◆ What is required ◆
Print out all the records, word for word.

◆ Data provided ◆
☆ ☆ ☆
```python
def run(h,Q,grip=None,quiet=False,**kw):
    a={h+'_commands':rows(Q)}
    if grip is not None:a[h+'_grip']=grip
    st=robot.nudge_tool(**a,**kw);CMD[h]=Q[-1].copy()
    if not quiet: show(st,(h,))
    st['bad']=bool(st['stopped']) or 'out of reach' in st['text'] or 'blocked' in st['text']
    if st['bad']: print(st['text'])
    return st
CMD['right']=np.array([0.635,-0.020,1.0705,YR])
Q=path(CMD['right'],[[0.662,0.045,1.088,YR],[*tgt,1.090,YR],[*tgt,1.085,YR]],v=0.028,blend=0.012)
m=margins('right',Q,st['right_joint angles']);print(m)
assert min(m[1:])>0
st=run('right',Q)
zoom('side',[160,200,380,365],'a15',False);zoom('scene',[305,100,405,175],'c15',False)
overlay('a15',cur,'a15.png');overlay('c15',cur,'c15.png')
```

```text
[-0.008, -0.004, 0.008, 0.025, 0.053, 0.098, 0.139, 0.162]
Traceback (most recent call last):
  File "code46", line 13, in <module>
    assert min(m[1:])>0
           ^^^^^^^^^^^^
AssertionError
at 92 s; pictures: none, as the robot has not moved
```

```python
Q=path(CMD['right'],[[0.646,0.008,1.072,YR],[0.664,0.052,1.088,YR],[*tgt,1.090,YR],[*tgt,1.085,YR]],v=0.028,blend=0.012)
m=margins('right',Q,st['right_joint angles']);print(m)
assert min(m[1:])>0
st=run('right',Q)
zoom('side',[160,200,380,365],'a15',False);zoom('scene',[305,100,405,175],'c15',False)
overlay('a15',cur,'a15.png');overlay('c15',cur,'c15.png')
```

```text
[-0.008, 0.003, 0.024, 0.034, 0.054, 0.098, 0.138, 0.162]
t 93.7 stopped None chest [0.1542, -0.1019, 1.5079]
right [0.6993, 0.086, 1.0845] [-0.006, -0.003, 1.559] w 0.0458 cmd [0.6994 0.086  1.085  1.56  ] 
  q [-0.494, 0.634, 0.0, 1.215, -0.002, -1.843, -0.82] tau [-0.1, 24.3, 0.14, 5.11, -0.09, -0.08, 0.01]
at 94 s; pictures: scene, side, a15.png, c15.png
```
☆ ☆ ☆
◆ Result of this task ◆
```python
def run(h,Q,grip=None,quiet=False,**kw):
    a={h+'_commands':rows(Q)}
    if grip is not None:a[h+'_grip']=grip
    st=robot.nudge_tool(**a,**kw);CMD[h]=Q[-1].copy()
    if not quiet: show(st,(h,))
    st['bad']=bool(st['stopped']) or 'out of reach' in st['text'] or 'blocked' in st['text']
    if st['bad']: print(st['text'])
    return st
CMD['right']=np.array([0.635,-0.020,1.0705,YR])
Q=path(CMD['right'],[[0.662,0.045,1.088,YR],[*tgt,1.090,YR],[*tgt,1.085,YR]],v=0.028,blend=0.012)
m=margins('right',Q,st['right_joint angles']);print(m)
assert min(m[1:])>0
st=run('right',Q)
zoom('side',[160,200,380,365],'a15',False);zoom('scene',[305,100,405,175],'c15',False)
overlay('a15',cur,'a15.png');overlay('c15',cur,'c15.png')
```

```text
[-0.008, -0.004, 0.008, 0.025, 0.053, 0.098, 0.139, 0.162]
Traceback (most recent call last):
  File "code46", line 13, in <module>
    assert min(m[1:])>0
           ^^^^^^^^^^^^
AssertionError
at 92 s; pictures: none, as the robot has not moved
```

```python
Q=path(CMD['right'],[[0.646,0.008,1.072,YR],[0.664,0.052,1.088,YR],[*tgt,1.090,YR],[*tgt,1.085,YR]],v=0.028,blend=0.012)
m=margins('right',Q,st['right_joint angles']);print(m)
assert min(m[1:])>0
st=run('right',Q)
zoom('side',[160,200,380,365],'a15',False);zoom('scene',[305,100,405,175],'c15',False)
overlay('a15',cur,'a15.png');overlay('c15',cur,'c15.png')
```

```text
[-0.008, 0.003, 0.024, 0.034, 0.054, 0.098, 0.138, 0.162]
t 93.7 stopped None chest [0.1542, -0.1019, 1.5079]
right [0.6993, 0.086, 1.0845] [-0.006, -0.003, 1.559] w 0.0458 cmd [0.6994 0.086  1.085  1.56  ] 
  q [-0.494, 0.634, 0.0, 1.215, -0.002, -1.843, -0.82] tau [-0.1, 24.3, 0.14, 5.11, -0.09, -0.08, 0.01]
at 94 s; pictures: scene, side, a15.png, c15.png
```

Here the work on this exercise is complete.